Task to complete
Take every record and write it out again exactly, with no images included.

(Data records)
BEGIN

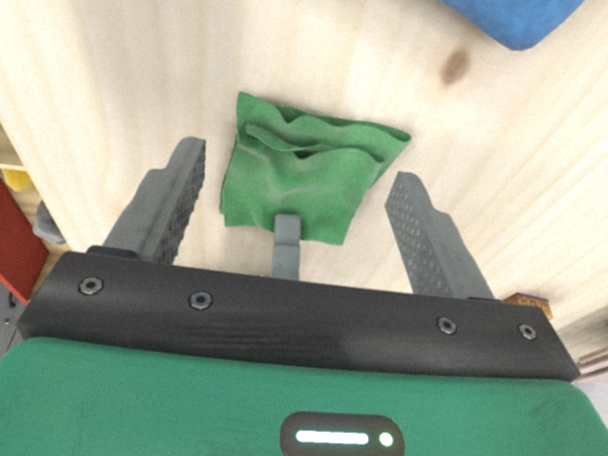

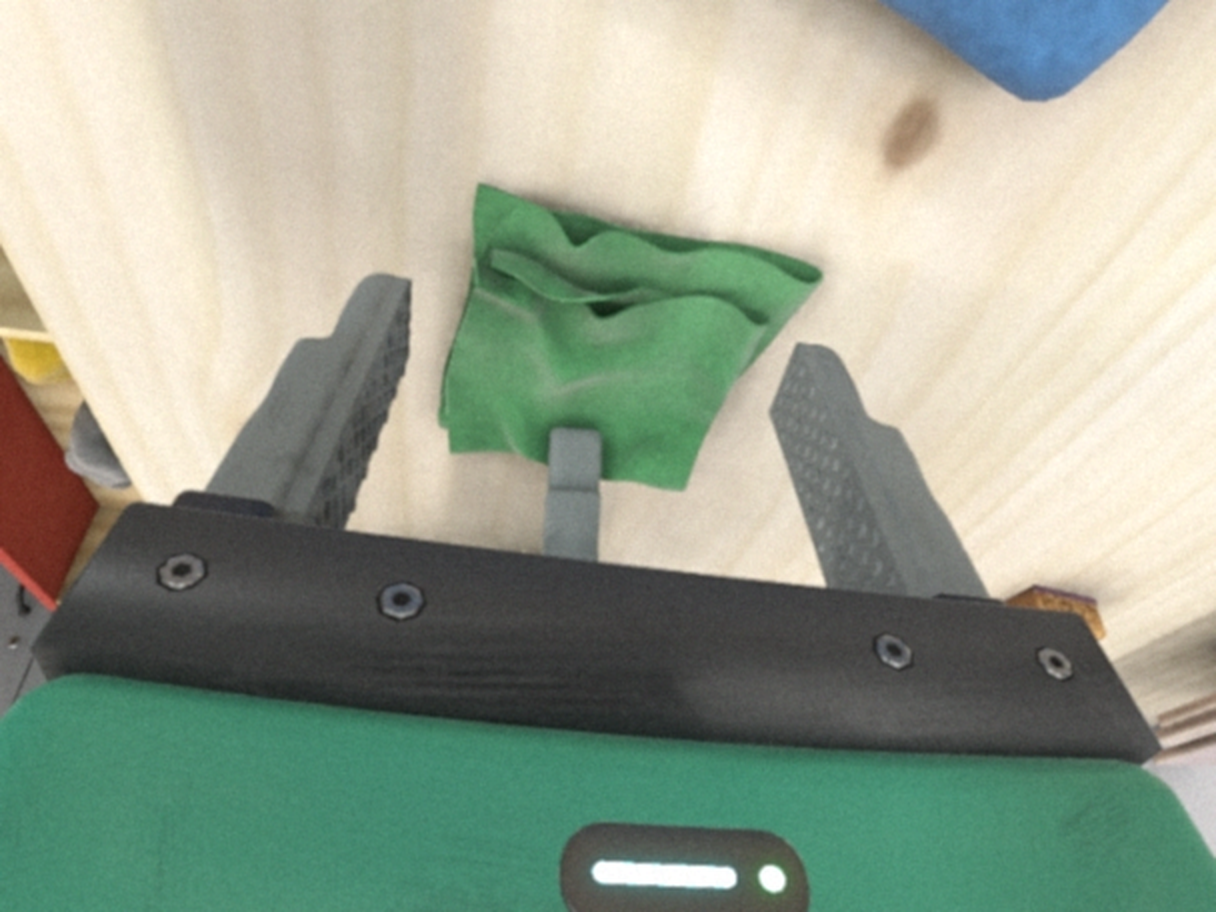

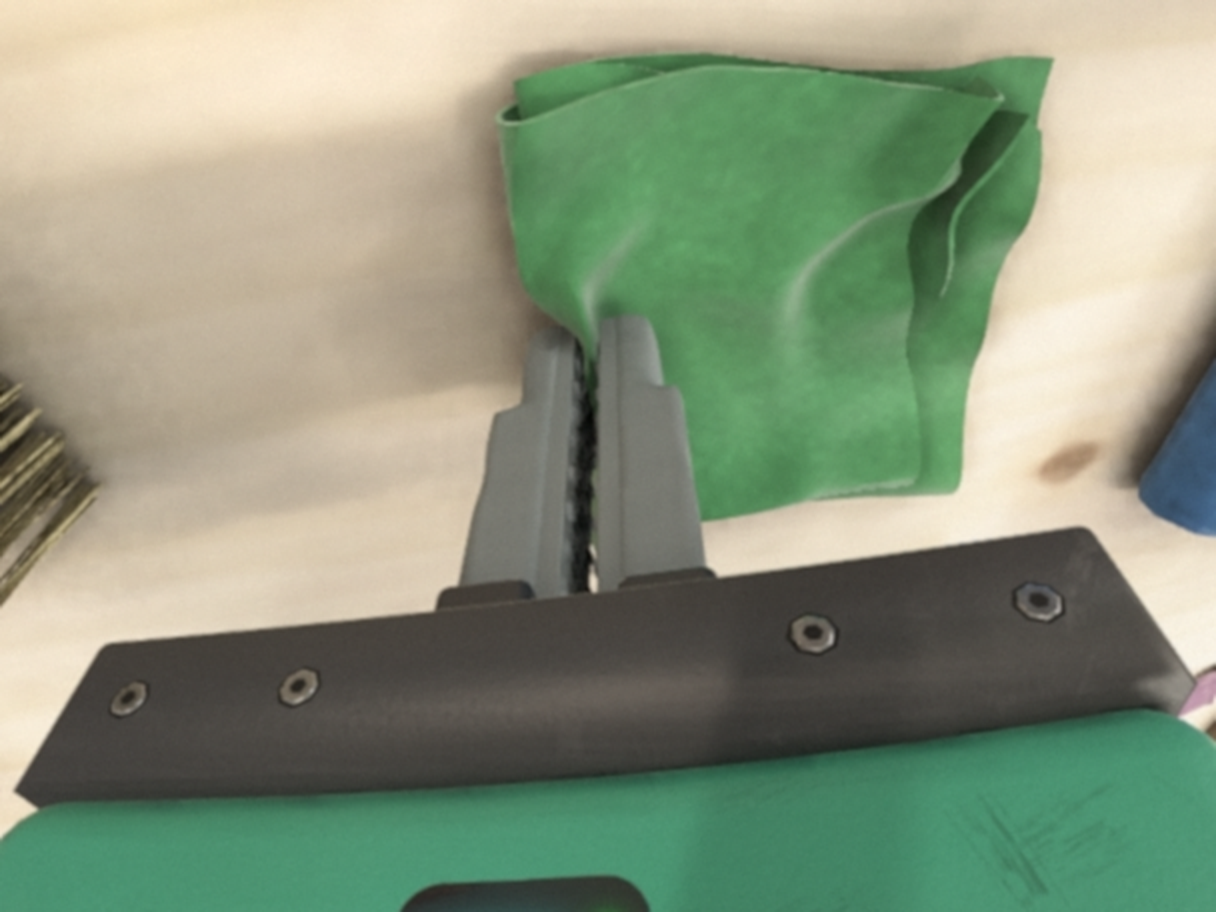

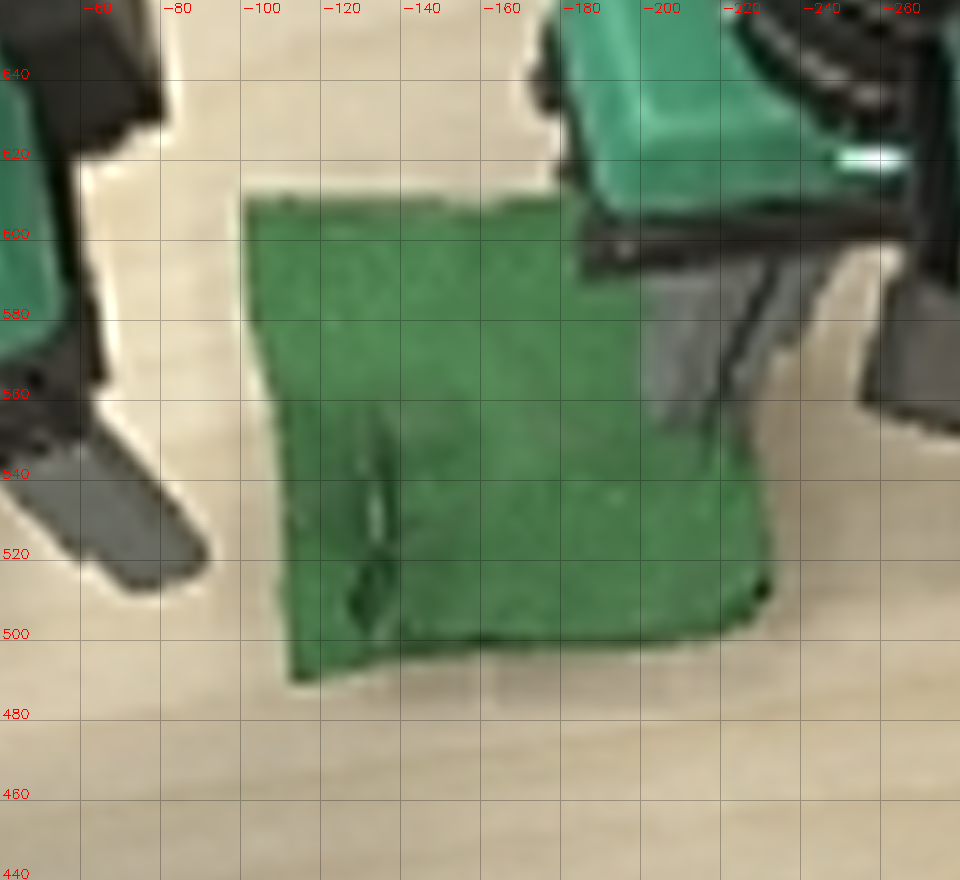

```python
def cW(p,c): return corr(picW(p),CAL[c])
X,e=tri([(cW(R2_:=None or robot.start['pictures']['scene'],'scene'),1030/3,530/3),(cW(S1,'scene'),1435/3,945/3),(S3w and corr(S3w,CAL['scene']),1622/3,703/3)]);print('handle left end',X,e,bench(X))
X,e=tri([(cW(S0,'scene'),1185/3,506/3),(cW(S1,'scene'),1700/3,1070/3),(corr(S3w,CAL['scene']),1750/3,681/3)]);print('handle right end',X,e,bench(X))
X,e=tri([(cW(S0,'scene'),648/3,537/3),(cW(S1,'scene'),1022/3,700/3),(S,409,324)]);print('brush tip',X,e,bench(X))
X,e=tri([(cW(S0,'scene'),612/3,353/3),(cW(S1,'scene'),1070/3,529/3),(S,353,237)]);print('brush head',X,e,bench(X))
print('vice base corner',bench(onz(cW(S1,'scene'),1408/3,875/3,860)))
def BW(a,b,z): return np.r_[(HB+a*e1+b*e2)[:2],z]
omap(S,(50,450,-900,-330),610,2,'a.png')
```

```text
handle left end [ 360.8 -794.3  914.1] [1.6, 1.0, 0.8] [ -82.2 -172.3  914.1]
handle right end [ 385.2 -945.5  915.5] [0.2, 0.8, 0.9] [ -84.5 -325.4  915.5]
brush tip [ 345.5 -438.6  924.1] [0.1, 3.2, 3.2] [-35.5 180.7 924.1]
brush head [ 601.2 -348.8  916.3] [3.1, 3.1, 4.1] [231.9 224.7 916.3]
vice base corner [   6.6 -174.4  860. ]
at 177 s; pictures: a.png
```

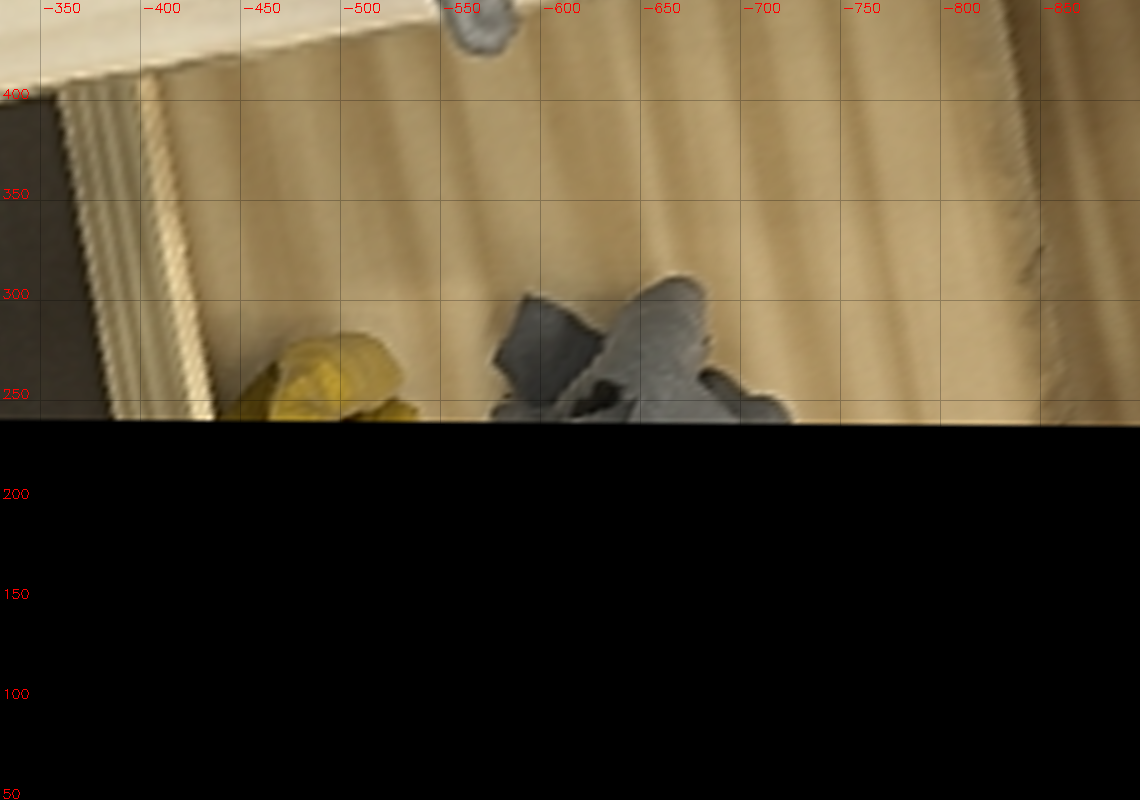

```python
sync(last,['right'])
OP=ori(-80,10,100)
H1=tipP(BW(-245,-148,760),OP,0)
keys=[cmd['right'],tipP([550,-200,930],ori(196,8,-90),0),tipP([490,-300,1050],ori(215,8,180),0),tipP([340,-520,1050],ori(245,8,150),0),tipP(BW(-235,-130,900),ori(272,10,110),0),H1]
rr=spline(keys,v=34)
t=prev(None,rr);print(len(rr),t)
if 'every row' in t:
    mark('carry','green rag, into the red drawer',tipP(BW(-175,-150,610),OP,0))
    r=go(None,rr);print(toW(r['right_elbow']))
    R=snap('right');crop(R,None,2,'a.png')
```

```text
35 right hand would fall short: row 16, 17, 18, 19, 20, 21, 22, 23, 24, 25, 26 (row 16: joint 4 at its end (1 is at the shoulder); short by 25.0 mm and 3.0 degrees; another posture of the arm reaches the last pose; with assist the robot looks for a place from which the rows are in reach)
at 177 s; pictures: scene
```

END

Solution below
```python
def cW(p,c): return corr(picW(p),CAL[c])
X,e=tri([(cW(R2_:=None or robot.start['pictures']['scene'],'scene'),1030/3,530/3),(cW(S1,'scene'),1435/3,945/3),(S3w and corr(S3w,CAL['scene']),1622/3,703/3)]);print('handle left end',X,e,bench(X))
X,e=tri([(cW(S0,'scene'),1185/3,506/3),(cW(S1,'scene'),1700/3,1070/3),(corr(S3w,CAL['scene']),1750/3,681/3)]);print('handle right end',X,e,bench(X))
X,e=tri([(cW(S0,'scene'),648/3,537/3),(cW(S1,'scene'),1022/3,700/3),(S,409,324)]);print('brush tip',X,e,bench(X))
X,e=tri([(cW(S0,'scene'),612/3,353/3),(cW(S1,'scene'),1070/3,529/3),(S,353,237)]);print('brush head',X,e,bench(X))
print('vice base corner',bench(onz(cW(S1,'scene'),1408/3,875/3,860)))
def BW(a,b,z): return np.r_[(HB+a*e1+b*e2)[:2],z]
omap(S,(50,450,-900,-330),610,2,'a.png')
```

```text
handle left end [ 360.8 -794.3  914.1] [1.6, 1.0, 0.8] [ -82.2 -172.3  914.1]
handle right end [ 385.2 -945.5  915.5] [0.2, 0.8, 0.9] [ -84.5 -325.4  915.5]
brush tip [ 345.5 -438.6  924.1] [0.1, 3.2, 3.2] [-35.5 180.7 924.1]
brush head [ 601.2 -348.8  916.3] [3.1, 3.1, 4.1] [231.9 224.7 916.3]
vice base corner [   6.6 -174.4  860. ]
at 177 s; pictures: a.png
```


```python
sync(last,['right'])
OP=ori(-80,10,100)
H1=tipP(BW(-245,-148,760),OP,0)
keys=[cmd['right'],tipP([550,-200,930],ori(196,8,-90),0),tipP([490,-300,1050],ori(215,8,180),0),tipP([340,-520,1050],ori(245,8,150),0),tipP(BW(-235,-130,900),ori(272,10,110),0),H1]
rr=spline(keys,v=34)
t=prev(None,rr);print(len(rr),t)
if 'every row' in t:
    mark('carry','green rag, into the red drawer',tipP(BW(-175,-150,610),OP,0))
    r=go(None,rr);print(toW(r['right_elbow']))
    R=snap('right');crop(R,None,2,'a.png')
```

```text
35 right hand would fall short: row 16, 17, 18, 19, 20, 21, 22, 23, 24, 25, 26 (row 16: joint 4 at its end (1 is at the shoulder); short by 25.0 mm and 3.0 degrees; another posture of the arm reaches the last pose; with assist the robot looks for a place from which the rows are in reach)
at 177 s; pictures: scene
```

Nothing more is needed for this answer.